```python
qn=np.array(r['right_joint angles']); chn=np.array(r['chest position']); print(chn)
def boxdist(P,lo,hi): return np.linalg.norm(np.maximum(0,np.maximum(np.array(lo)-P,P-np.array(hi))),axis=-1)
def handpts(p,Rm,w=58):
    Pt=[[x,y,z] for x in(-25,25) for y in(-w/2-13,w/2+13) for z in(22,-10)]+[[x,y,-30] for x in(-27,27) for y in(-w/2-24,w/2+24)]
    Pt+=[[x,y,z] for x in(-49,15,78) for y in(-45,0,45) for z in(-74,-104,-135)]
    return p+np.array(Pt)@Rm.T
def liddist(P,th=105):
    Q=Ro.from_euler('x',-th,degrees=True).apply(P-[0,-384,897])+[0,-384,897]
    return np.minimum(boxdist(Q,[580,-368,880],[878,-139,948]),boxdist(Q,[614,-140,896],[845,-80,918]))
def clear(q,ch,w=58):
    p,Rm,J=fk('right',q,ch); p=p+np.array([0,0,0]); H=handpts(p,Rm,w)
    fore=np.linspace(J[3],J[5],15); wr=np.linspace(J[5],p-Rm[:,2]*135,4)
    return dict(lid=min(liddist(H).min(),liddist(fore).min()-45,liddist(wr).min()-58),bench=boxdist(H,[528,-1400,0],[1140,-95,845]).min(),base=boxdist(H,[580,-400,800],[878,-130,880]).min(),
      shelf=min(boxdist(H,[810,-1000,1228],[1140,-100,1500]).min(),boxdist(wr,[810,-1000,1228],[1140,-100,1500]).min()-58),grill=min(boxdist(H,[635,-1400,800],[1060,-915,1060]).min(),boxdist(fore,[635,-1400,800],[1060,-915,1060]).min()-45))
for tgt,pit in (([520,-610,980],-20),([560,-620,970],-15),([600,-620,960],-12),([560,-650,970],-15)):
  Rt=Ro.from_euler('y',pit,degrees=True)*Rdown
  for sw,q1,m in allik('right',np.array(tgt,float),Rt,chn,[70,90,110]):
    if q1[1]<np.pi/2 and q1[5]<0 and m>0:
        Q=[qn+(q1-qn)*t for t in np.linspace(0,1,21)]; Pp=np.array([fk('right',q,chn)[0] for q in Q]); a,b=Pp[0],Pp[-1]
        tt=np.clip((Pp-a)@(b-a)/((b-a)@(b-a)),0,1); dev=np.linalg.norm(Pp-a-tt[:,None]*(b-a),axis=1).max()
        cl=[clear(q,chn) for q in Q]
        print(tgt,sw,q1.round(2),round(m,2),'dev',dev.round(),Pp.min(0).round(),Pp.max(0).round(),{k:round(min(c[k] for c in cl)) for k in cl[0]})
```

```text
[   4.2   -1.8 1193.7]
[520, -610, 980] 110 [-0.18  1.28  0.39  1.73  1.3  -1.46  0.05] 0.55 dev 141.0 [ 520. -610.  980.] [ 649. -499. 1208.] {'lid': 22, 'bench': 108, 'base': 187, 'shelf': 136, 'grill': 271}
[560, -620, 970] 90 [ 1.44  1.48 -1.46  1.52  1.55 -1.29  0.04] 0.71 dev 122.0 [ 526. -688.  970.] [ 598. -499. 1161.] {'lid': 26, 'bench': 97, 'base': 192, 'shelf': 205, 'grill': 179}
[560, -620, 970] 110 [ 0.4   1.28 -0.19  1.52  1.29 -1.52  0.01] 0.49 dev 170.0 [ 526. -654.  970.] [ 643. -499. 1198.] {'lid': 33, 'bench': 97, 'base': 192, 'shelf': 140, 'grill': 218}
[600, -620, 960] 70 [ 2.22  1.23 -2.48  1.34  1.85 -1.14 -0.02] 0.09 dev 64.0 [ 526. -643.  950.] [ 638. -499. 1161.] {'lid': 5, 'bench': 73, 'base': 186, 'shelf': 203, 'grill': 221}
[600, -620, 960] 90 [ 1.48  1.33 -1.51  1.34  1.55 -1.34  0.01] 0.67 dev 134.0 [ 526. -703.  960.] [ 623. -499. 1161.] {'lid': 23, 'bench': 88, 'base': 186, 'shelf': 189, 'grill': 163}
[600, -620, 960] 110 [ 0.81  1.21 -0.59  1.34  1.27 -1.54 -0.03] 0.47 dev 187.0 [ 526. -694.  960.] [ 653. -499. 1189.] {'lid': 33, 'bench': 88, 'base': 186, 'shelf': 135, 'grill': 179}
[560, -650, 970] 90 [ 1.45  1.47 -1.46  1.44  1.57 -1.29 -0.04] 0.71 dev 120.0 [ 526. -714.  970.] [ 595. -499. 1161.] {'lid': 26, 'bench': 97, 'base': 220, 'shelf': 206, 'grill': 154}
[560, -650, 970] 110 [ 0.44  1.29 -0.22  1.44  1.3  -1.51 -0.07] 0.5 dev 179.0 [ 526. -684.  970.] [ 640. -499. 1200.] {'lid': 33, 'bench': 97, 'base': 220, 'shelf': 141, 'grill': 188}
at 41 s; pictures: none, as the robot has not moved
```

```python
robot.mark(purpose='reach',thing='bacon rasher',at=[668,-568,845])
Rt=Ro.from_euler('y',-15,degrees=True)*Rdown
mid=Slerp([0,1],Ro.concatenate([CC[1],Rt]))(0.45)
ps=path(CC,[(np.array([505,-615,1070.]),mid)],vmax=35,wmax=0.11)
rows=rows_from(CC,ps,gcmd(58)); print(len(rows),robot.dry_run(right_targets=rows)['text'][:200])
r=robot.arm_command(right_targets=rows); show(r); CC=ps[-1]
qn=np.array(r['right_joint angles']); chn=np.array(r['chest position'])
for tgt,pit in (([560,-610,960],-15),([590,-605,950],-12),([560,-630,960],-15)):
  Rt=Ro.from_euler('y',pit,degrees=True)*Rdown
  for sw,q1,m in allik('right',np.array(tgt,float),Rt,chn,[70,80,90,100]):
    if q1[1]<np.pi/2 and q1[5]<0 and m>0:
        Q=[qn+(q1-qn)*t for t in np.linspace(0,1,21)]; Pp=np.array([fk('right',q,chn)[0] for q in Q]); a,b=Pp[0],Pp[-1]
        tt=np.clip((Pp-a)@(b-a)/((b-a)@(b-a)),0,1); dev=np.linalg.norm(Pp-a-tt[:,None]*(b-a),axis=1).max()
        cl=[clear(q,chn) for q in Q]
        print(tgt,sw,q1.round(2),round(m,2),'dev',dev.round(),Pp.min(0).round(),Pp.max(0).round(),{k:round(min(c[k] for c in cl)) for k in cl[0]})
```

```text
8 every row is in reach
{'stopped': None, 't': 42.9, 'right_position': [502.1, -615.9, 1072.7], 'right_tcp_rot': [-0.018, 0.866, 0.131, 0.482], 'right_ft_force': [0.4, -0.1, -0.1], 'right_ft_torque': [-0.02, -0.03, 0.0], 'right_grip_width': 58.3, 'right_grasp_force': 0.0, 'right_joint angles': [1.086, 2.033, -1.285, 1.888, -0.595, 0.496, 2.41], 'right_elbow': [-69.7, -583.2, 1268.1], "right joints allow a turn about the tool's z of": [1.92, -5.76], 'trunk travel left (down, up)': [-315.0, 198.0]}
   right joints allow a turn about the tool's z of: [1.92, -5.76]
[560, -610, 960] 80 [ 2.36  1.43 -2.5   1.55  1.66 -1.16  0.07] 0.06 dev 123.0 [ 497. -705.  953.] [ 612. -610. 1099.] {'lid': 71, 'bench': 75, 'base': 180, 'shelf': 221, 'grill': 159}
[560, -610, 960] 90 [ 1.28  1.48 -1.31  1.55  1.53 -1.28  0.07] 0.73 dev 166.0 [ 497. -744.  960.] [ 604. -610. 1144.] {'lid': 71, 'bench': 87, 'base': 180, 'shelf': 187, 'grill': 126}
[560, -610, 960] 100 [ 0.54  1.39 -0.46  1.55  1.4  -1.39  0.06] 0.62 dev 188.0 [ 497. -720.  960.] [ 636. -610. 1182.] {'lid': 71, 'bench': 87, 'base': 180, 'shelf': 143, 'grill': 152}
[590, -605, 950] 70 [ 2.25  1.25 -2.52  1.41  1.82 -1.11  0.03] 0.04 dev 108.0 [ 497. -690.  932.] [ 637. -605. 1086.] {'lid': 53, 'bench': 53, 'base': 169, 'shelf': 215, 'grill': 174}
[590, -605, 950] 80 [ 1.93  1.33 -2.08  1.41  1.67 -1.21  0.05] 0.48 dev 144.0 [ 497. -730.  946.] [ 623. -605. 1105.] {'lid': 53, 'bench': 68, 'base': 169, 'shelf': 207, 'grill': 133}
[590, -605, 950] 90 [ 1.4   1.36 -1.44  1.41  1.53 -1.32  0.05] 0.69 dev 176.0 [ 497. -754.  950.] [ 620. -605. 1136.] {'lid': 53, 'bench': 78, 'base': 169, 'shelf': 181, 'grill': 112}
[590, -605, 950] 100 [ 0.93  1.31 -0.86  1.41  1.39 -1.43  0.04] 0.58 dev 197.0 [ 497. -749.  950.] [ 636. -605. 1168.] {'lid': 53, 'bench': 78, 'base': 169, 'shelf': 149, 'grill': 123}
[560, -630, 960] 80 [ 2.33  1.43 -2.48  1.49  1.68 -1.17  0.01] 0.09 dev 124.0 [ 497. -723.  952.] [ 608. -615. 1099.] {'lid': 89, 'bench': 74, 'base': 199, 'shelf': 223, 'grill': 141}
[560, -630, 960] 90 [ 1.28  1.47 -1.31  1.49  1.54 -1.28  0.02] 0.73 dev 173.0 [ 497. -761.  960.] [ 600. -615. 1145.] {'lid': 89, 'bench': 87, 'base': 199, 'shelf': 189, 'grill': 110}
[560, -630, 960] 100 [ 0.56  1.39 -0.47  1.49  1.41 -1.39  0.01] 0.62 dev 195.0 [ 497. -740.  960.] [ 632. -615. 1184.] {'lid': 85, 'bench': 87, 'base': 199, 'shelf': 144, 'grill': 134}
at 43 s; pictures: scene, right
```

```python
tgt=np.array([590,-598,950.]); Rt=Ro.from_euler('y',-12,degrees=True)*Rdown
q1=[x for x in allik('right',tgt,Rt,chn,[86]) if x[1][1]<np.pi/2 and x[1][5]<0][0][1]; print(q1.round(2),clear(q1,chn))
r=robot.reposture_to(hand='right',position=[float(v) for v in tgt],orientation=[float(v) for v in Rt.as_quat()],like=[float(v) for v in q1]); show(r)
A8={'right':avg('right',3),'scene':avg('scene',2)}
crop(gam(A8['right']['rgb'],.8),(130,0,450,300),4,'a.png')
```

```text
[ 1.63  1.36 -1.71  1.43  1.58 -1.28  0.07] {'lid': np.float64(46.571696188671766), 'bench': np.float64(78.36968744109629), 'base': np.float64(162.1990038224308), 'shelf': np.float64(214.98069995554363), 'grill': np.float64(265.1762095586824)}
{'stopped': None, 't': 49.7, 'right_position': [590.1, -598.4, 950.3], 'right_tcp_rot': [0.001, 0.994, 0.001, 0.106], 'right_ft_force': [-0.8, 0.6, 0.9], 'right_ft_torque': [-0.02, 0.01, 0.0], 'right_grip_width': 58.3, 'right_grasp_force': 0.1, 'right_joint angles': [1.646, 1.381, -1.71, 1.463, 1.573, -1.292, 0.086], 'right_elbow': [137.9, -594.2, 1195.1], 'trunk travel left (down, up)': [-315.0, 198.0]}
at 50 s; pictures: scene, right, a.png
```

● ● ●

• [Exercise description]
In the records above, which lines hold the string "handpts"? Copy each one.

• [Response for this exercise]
def handpts(p,Rm,w=58):
    p,Rm,J=fk('right',q,ch); p=p+np.array([0,0,0]); H=handpts(p,Rm,w)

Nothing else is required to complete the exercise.